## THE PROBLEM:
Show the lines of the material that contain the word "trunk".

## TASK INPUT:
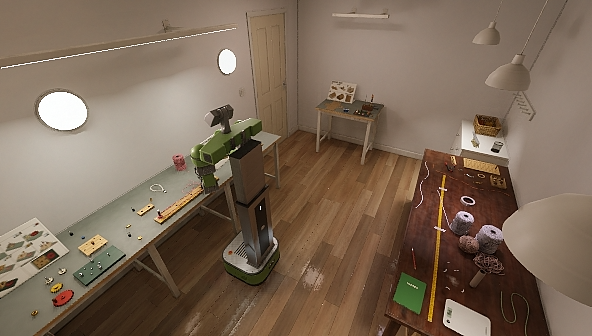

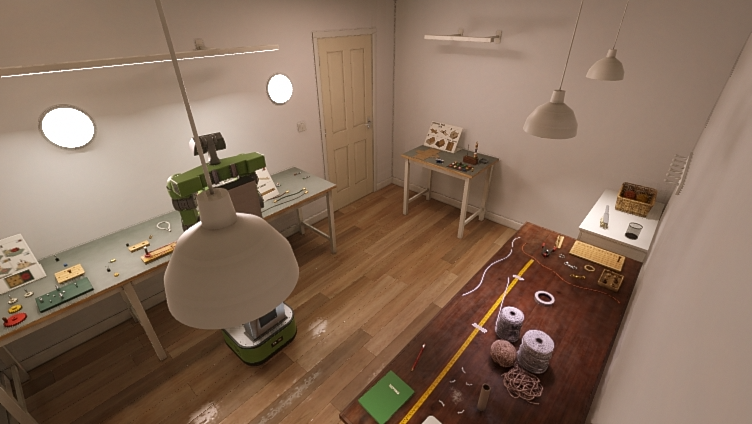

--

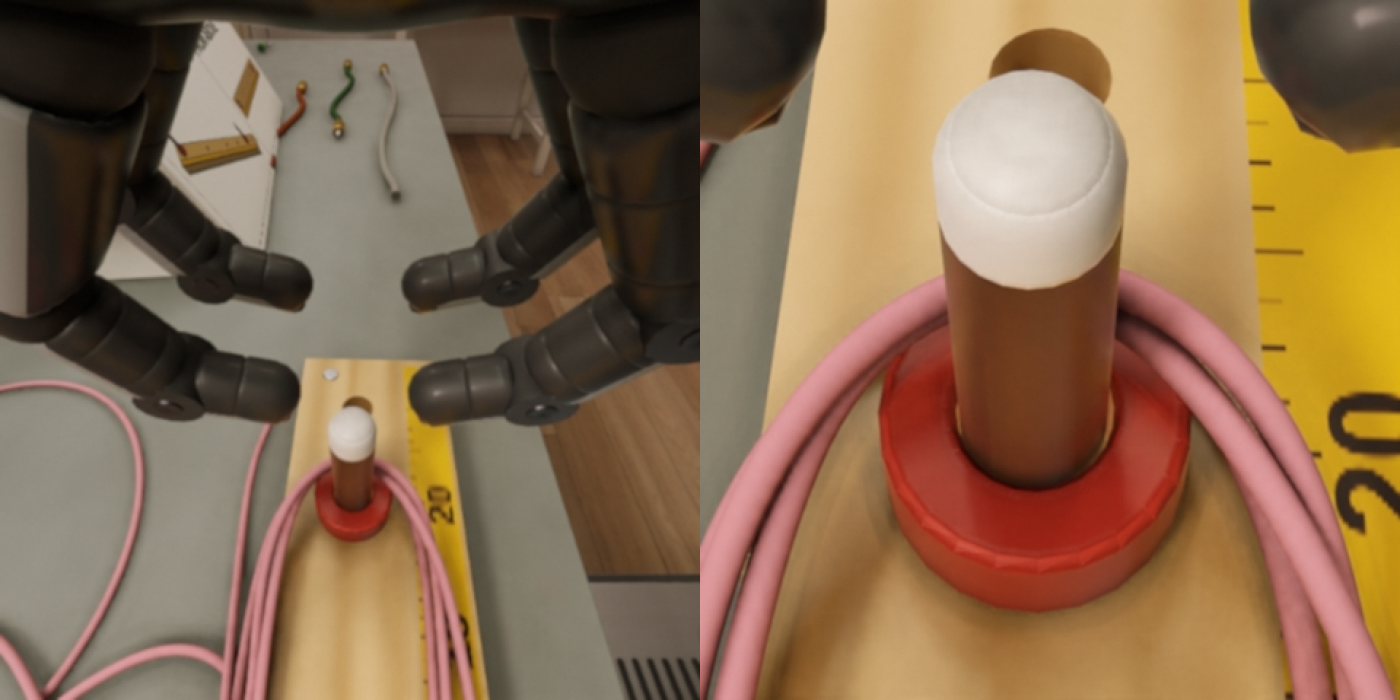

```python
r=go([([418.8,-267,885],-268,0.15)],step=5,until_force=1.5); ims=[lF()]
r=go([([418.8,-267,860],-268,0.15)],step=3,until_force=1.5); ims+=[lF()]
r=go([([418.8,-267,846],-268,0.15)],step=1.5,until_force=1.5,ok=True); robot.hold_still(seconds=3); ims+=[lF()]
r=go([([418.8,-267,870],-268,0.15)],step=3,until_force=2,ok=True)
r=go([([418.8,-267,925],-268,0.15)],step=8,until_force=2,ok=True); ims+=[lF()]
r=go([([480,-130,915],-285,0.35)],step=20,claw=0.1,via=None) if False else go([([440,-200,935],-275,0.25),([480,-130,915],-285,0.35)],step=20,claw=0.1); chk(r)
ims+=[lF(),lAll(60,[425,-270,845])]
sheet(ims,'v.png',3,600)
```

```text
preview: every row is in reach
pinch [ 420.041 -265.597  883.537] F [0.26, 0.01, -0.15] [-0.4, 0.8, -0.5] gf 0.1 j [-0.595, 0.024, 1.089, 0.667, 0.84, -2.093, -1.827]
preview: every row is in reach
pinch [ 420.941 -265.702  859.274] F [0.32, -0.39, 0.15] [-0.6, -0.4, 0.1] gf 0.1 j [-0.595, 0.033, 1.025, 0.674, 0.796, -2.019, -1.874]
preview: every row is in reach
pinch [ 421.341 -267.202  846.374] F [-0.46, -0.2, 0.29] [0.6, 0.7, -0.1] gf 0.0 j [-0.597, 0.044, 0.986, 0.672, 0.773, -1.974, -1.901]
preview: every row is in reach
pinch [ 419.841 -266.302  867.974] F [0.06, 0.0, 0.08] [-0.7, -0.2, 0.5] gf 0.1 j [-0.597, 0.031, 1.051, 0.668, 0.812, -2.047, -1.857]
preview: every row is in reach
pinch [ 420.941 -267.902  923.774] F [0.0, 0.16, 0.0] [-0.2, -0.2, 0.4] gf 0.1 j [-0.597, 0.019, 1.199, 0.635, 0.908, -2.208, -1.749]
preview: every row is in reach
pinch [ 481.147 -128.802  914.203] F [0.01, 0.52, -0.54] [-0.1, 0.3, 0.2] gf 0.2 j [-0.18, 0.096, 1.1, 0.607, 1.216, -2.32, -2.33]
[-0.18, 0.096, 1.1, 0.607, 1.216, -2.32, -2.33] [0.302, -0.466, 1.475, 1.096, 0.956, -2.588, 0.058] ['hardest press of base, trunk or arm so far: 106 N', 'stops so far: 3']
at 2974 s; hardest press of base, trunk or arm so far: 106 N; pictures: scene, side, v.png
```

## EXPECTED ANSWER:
[-0.18, 0.096, 1.1, 0.607, 1.216, -2.32, -2.33] [0.302, -0.466, 1.475, 1.096, 0.956, -2.588, 0.058] ['hardest press of base, trunk or arm so far: 106 N', 'stops so far: 3']
at 2974 s; hardest press of base, trunk or arm so far: 106 N; pictures: scene, side, v.png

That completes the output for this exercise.